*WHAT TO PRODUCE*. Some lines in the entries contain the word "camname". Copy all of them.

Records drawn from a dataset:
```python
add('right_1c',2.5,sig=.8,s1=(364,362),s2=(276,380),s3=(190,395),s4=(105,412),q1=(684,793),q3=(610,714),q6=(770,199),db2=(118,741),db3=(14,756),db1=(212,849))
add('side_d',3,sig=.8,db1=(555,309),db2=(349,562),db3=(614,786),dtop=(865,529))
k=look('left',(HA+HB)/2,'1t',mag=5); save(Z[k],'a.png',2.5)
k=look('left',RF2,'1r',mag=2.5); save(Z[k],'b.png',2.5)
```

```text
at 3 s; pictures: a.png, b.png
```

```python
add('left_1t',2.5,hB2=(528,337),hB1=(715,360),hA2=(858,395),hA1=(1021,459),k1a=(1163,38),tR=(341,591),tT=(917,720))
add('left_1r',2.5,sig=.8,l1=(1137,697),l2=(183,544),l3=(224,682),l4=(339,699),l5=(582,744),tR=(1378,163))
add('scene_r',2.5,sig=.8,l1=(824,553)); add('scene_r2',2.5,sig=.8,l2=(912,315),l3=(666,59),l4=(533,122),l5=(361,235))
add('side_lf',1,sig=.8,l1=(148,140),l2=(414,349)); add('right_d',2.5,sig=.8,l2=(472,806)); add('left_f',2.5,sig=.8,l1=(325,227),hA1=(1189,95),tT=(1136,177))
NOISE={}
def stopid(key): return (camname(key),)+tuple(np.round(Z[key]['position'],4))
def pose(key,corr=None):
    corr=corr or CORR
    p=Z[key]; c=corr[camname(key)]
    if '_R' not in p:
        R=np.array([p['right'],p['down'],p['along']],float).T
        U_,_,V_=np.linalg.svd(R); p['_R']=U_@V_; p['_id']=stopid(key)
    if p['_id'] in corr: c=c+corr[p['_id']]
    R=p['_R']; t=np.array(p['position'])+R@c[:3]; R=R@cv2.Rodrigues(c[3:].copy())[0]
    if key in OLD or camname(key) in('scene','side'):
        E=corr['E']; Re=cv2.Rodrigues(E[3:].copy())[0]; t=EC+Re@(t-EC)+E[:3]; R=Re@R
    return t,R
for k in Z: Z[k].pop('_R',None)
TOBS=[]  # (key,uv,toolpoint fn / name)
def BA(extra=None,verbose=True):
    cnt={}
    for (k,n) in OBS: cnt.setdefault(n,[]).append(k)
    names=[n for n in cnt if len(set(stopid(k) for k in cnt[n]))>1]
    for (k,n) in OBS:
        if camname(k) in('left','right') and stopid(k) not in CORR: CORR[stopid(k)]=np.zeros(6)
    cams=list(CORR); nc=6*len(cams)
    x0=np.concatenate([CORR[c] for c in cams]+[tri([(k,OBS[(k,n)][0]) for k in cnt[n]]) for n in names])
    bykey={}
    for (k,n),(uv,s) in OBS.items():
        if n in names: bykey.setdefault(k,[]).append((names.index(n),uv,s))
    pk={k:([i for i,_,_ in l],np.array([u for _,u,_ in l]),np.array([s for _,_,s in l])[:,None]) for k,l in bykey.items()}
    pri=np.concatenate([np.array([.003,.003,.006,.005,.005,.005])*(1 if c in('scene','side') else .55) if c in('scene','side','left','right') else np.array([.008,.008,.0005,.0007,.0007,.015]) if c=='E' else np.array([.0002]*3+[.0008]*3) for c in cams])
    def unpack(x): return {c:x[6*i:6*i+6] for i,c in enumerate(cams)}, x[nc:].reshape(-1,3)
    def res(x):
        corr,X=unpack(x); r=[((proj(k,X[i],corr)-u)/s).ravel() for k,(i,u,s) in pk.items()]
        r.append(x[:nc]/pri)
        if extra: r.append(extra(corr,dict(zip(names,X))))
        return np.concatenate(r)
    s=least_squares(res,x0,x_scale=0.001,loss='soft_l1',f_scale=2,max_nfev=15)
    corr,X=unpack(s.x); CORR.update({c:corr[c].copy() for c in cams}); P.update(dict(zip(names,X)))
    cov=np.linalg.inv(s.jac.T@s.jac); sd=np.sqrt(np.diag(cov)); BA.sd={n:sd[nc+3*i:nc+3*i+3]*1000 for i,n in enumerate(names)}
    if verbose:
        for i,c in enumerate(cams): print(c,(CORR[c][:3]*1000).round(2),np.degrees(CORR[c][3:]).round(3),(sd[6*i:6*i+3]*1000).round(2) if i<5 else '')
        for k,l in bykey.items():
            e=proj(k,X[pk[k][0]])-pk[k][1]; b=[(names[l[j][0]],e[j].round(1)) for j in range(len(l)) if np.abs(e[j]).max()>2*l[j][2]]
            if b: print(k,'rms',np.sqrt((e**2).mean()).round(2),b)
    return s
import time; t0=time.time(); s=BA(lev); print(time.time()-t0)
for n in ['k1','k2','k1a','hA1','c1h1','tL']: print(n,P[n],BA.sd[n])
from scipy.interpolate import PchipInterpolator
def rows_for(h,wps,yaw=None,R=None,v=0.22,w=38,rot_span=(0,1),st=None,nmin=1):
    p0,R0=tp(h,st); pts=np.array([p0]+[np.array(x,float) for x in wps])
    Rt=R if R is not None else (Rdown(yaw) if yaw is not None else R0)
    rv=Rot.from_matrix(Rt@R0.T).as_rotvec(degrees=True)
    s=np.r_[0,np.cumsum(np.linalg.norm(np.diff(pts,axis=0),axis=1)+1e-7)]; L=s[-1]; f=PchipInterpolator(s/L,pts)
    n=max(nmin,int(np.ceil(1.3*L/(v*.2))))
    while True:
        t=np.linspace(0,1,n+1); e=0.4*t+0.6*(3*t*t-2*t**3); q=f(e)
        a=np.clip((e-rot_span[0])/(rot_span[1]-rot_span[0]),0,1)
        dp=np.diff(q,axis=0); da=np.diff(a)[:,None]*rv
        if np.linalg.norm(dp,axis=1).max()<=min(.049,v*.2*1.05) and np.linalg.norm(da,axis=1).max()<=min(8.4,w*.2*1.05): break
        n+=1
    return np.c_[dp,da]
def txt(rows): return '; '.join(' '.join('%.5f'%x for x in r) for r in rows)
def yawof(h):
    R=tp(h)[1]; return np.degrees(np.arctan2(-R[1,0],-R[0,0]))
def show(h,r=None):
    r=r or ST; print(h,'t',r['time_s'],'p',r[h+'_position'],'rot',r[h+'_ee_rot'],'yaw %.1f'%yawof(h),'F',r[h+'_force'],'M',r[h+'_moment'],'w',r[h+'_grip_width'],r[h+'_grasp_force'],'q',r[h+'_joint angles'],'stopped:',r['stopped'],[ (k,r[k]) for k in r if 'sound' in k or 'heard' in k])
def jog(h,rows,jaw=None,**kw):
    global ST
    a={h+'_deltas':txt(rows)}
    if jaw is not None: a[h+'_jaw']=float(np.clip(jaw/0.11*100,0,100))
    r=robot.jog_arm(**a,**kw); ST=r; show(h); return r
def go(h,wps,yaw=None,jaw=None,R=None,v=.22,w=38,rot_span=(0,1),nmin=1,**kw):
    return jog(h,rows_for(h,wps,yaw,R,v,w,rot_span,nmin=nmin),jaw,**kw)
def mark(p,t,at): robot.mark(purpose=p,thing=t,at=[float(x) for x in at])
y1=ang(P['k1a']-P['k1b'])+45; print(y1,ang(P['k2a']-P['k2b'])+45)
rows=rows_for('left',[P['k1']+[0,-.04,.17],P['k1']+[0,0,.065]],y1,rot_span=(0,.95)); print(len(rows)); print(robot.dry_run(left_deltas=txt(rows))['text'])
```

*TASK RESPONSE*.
def stopid(key): return (camname(key),)+tuple(np.round(Z[key]['position'],4))
    p=Z[key]; c=corr[camname(key)]
    if key in OLD or camname(key) in('scene','side'):
        if camname(k) in('left','right') and stopid(k) not in CORR: CORR[stopid(k)]=np.zeros(6)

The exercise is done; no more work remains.